It’s a tradition unlike any other in Cape Girardeau.
When the climate is at its coldest, the St. Louis Cardinals send a Caravan of alumni and young up-and-comers to warm the spirits of the local fans with the reminder that we’re just weeks away from pitchers and catchers reporting to spring training in Jupiter, Florida.
“It’s obviously just super cool to see all the fans and see how everybody supports the Cardinals,” Cardinals top infield prospect Thomas Saggese said. “Even in all this cold weather, to see how people are coming out and just watching us, it’s really cool just to see the support system.”
Three of the four Cardinals who visited the Osage Centre on Monday, Jan. 20, have either made their Cardinals debut or played out their rookie year in 2024. While sending younger players to these fan excursions is part of the tradition, their presence also brings up the theme of the mission of 2025 and beyond.

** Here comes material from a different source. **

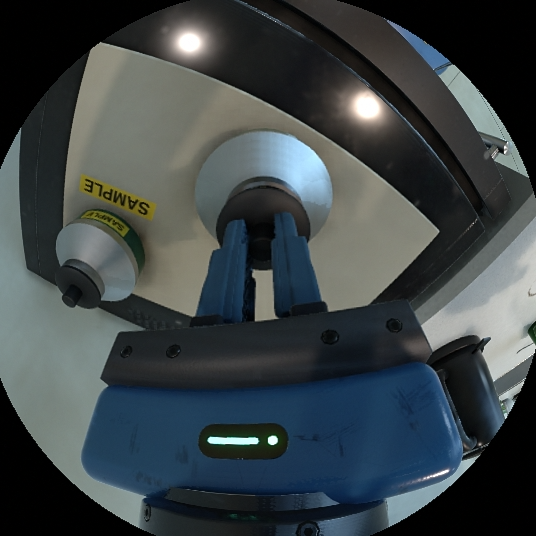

“I think it’s no secret that this team is going to be a little bit younger of a Cardinal team than fans are maybe used to seeing,” Cardinals pitcher Kyle Leahy said. “But a lot of us have come up together in the minor leagues. We’re close with each other. We want to go out there and we want to play well and we want to win. That’s the goal.”

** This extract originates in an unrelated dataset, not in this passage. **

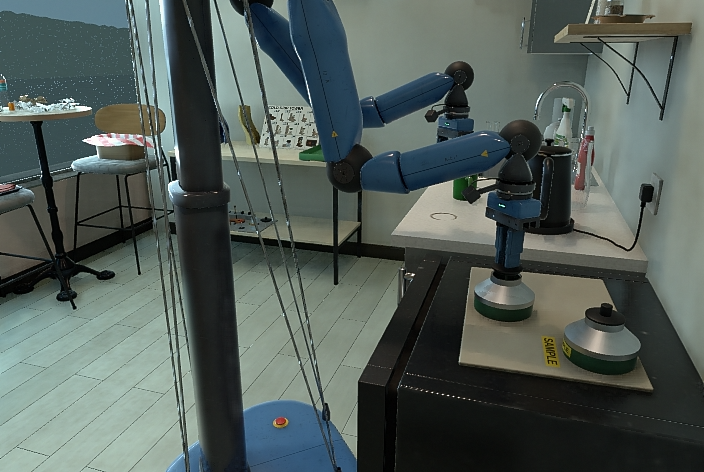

The Cardinals are rebuilding on John Mozeliak’s way out the door. The outgoing president of baseball operations has based the offseason around parting ways with the aging stars he worked so hard to acquire years ago. Paul Goldschmidt and Nolan Arenado were traded in 2019 and 2021, respectively, with the hopes that such a star-studded duo would be the difference between exiting the playoffs early and winning the World Series.
Unfortunately, early playoff exits were the result before back-to-back seasons of missing the postseason entirely. A bounty of young talent left the nest in the process and were found soaring in other markets. While nobody from the Goldschmidt and Arenado trade packages has made the transaction regretful, the argument can be made that had Mozeliak simply sat on his hands and not made a trade with anyone starting in 2017, the Cardinals would have a rotation led by Zac Gallen and former Cy Young Award winner Sandy Alcantara and a lineup led by Lance Thomas and Randy Arozarena.

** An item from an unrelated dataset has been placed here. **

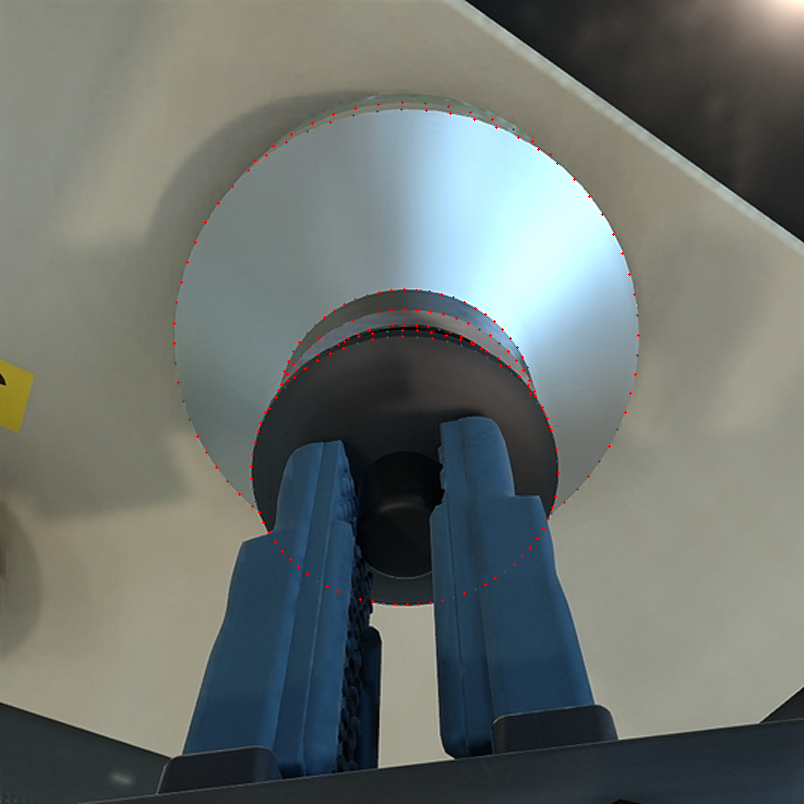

The point is, there was a time in which the Cardinals had a farm system ripe with emerging talent that would put them against the mightiest of the game’s economic empires. Before Chaim Bloom can properly take over as the top baseball executive entering the 2026 season, the youth movement, as argued by those close to the Redbirds, needs to happen now.
“What the Cardinals are doing with the reset is necessary. They neglected the minor league system,” former Cardinals pitcher and current broadcaster Al Hrabosky said. “You used to have players come up in the minor leagues and they’re ready to play in the big leagues, and that’s not been the case.”
Cardinals fans in Cape Girardeau have been fortunate enough to see players from Tyler O’Neil to Nolan Gorman make an appearance before emerging as established big leaguers. Saggese has been the main draw this year, as he enters the 2025 season as the Cardinals’ No. 4 rated prospect by MLB Pipeline.
Coming off making his MLB debut and appearance in the Arizona Fall League in 2024, the power-hitting infielder is looking forward to the opportunity to compete for a spot in spring training and be a part of the Cardinals’ future foundation.
“I’m excited just because it’s a good opportunity for me to get up in the big leagues and play a lot, and hopefully spend most of the year there,” Saggese said. “I think individually and as a team we can open a lot of eyes.”
Relying on the youth has traditionally paid off for the Cardinals in the past. Whether or not it will lead to an improvement in the present is another story.